Шрифт:
Интервал:
Закладка:
О, Господи, думал он, я не гожусь для этого. Абсолютно не гожусь...
Свернув за угол парусинового навеса, он увидел орудие, упрямо уставившее ствол в звездное небо.
Сержант Фурье курил, стоя перед навесом, а остальные солдаты непривычно тихо сидели под парусиной. Заметив лейтенанта, сержант виновато поёжился, как можно незаметнее выбросил недокуренную сигарету, встал по стойке смирно и отдал начальству честь, одновременно пытаясь придавить ногой ярко тлеющий окурок. Вид коротенького, с уютным, округлым брюшком человечка, пытающегося наподобие героя водевиля притвориться, что не курил, почему-то вывел лейтенанта из себя. Лейтенанта больше всего возмутило, что в то время, как он весь день весь день мучительно думал о крови, братоубийственной войне и политике, этот человек...
- Что с вами, сержант? - коротко откозыряв, спросил он. Услыхав резкий, высокий голос, люди под навесом, словно по команде, повернули головы и холодно посмотрели на офицера.
- Вам прекрасно известно, что курение на открытом воздухе недопустимо, - закончил лейтенант.
- Извините, месье, - с глупейшим видом произнес Фурье, - но я не курил.
- Вы курили, - сказал, рыдая в глубине души, лейтенант. Он прекрасно понимал, насколько нелепо выглядят сейчас как его дурацкое обвинение, так и жалкие попытки сержанта оправдаться.
- Я не курил, месье, - упрямо твердил Фурье, стоя навытяжку. Сержант был почти счастлив тому, что, ввязавшись в этот примитивный и идиотский спор, он хотя бы на десять минут может забыть о проблеме, которая волновала его весь вечер...
- Я же вам приказывал! Приказывал! - выкрикнул визгливо лейтенант, страдая как от бабского тембра своего голоса, так и от того, что его военная выучка не позволяла ему в этот роковой час отступить от требований устава. Бегство капитана, неизбежное появление американской армии и необходимость принимать решения настолько вывели его из себя, что вместо того, чтобы замолчать, он продолжал кричать, иногда переходя на визг: - Нас могут обстрелять в любой момент, а огонь сигареты в темной пустыне - тот же маяк. Он виден с расстояния трех километров! Вы с таким же успехом могли нарисовать план артиллерийских позиций и опубликовать его в утренних газетах!

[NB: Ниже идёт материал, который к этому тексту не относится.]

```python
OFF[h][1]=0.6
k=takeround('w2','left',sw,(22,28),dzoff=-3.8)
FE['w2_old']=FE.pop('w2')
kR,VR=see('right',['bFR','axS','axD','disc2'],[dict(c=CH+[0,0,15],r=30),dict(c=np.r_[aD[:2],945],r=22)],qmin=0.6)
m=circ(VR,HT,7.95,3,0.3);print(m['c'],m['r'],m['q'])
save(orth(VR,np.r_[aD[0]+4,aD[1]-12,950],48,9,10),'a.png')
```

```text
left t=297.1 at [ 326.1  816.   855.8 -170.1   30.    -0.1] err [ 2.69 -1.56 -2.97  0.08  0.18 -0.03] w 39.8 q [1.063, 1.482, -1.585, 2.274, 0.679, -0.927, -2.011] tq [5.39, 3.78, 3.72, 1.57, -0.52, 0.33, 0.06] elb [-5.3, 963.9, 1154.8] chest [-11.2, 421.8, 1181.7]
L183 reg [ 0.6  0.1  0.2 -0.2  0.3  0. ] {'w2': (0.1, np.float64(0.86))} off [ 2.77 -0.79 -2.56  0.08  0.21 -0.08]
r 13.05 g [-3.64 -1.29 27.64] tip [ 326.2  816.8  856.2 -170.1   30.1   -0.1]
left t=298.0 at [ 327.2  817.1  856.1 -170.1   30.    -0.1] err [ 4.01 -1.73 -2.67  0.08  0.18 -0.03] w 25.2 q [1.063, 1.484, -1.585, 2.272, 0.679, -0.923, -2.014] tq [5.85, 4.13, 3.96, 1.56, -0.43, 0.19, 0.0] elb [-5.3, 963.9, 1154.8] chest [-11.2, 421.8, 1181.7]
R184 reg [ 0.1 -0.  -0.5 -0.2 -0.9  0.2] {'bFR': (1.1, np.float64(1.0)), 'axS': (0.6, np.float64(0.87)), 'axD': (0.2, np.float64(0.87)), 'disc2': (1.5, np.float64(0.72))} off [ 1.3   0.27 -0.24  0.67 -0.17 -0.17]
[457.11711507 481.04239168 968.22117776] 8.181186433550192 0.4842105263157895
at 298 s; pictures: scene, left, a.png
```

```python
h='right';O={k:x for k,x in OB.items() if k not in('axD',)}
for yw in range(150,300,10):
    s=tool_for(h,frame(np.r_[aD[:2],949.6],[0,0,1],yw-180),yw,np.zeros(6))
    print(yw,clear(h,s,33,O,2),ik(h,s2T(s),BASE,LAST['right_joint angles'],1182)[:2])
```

В этот момент он заметил, как Лаба взглянул на Буяра, холодно пожал плечами и неторопливо отвернулся. В этом взгляде лейтенант уловил какую-то непонятную опасность, и у него на миг перехватило дыхание, но он был не в силах прекратить глупую речь писклявым голосом и на повышенных тонах. Его язык, наконец, вырвался на свободу после тяжелого дня мучительных раздумий и решений. Теперь он, лейтенант Дюмэтр, по крайней мере, оказался на родной ему почве. Солдаты не выполняют приказ. Ставят под угрозу "свою позицию или пост" и, проявляя неподчинение, лгут... Его усталый, не привыкший к долгим размышлениям ум был страшно рад тому, что получил краткую передышку и мог действовать в рамках установленной формы - формы, культивируемой как в Сен-Сире, так и в бесчисленных гарнизонах и вдалбливаемый в мозги офицеров бесконечными лекциями. - ...Охрана этой ночью будет удвоена, смена караула каждые два часа, так что стоять придется всем, - голос по-прежнему был высоким, но в нем звучали отработанные за три тысячи лет командные, не терпящие возражения тона. - К трем утра доставить к орудию дополнительный полусуточный запас снарядов!
Лейтенант увидел, как помрачнели лица солдат. Увидел он в них ещё что-то, но в угаре командования не мог понять, что именно. Отдавая приказы, он ненавидел себя за то, что делает, Дюмэтр прекрасно понимал, что более достойный офицер, чем он, постарался бы не заметить сигареты или, по крайней мере, ограничился шуткой... Он ненавидел тупо переминающегося с ноги на ногу сержанта Фурье, но в то же время он, как бы нелепо это не выглядело, был ему благодарен - благодарен за то, что проступок сержанта позволил ему в последнюю минуту ещё раз отложить оглашение своего решения.
Лейтенант резко повернулся и зашагал прочь. Позже, твердил он себе, возможно в полночь, я вернусь и окончательно решу вопрос, как нам быть с американцами. Он поднял плечи, с отвращением прислушиваясь к все ещё звучащему в ушах вздору о сигарете, доставки снарядов и ночном дежурстве... Но исправить что-либо было уже невозможно, и лейтенант, не оглядываясь шагал в темноту. В полночь...думал он. До полуночи ещё есть время...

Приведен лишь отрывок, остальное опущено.